Axel broke in: “And that, if I may, relates how, exactly, to your brief with ODIC?”
Lazarek shot him a look. “Business people say the key thing they consider before setting up shop down here is how stable the government is. And crime, especially gang crime, is destabilizing. You think I’m wrong, check out what’s going on in Nicaragua, Honduras, Brazil. And the punks are getting help. Venezuela’s just ordered three hundred thousand AK-47s from Russia—for an army of sixty-two thousand men.”
Axel waved that off. “Don’t mistake this with support for Chávez, but only the whole world knows he thinks we’re going to invade.”
“Because he’s psychotic. Three guesses where those guns end up. And if that’s not enough to get your attention, we’ve actionable intelligence that al Qaeda cells are linking up with the salvatruchos to sneak operatives across the border into the States.”
“I thought Interpol debunked that,” Axel said.
“Interpol doesn’t know its ass from a handbag. The point is we’ve spent a long time and millions of dollars and spilled blood getting this country where it is today. We’re not going to see that undone by the mareros or any of their ilk, including the political hacks who kiss up to them.”
He meant the FMLN but only Jude was listening: Axel’s eyes had glazed over. McGuire shrank into his own world. Even Sanborn looked far away, despite the fact Lazarek had parroted his line. It was well known the bureau and the intelligence community despised each other, even when they shared goals, or especially then. And Lazarek could claim he worked with ODIC all night—he was a spook.
Jude turned back to McGuire. “I’ve got no clue where Truco Valdez ran off to. It happened real quick, the camera thing. I’d just walked up to see what was going on. Again, I was curious.” He scratched his arm. “Which reminds me—any idea who the murdered woman was?”
It seemed like a cue.
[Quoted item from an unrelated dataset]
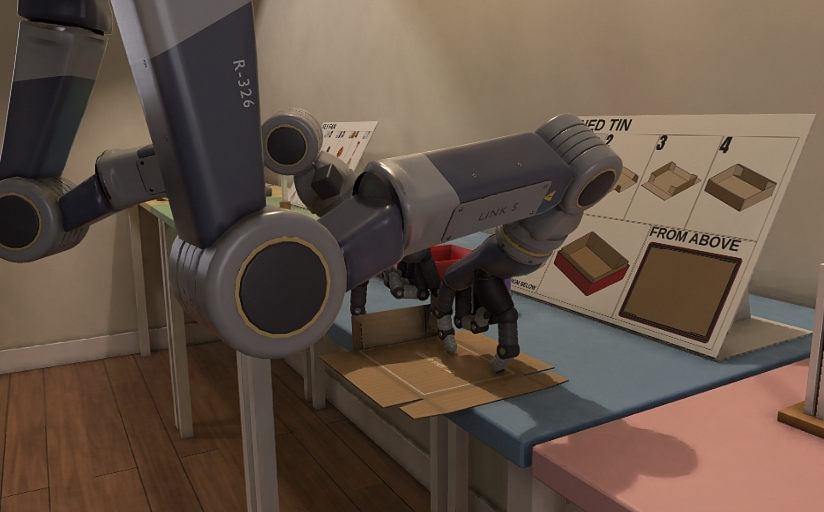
McGuire and Sanborn traded glances, then rose to their feet. “What we’re told,” McGuire said, “is she was a prostitute from Usulután, got reported missing a few days ago.”
He was too smart to lie so badly. What we’re told? Then an explanation that came out like the world’s most contrived anticlimax. Meanwhile both he and Sanborn avoided Lazarek’s stare like it gave them hives. Jude wondered at all that but not to the point he intended to say anything. It looked like they were ready to go. Please, he thought, do.
Apparently, though, Fitz caught something off as well. “Who told you this? About the woman, I mean.”
Lazarek finally got up from his chair. “I’d say we’re done here.” He strode past McGuire and Sanborn toward the door. McGuire said, “Thanks for your time,” then headed out too. Sanborn trailed after him, leaving behind a lingering whiff of his vinegary cologne.
Once the door closed behind them, Axel’s eyes whipsawed between Fitz and Jude. “What did I just miss?”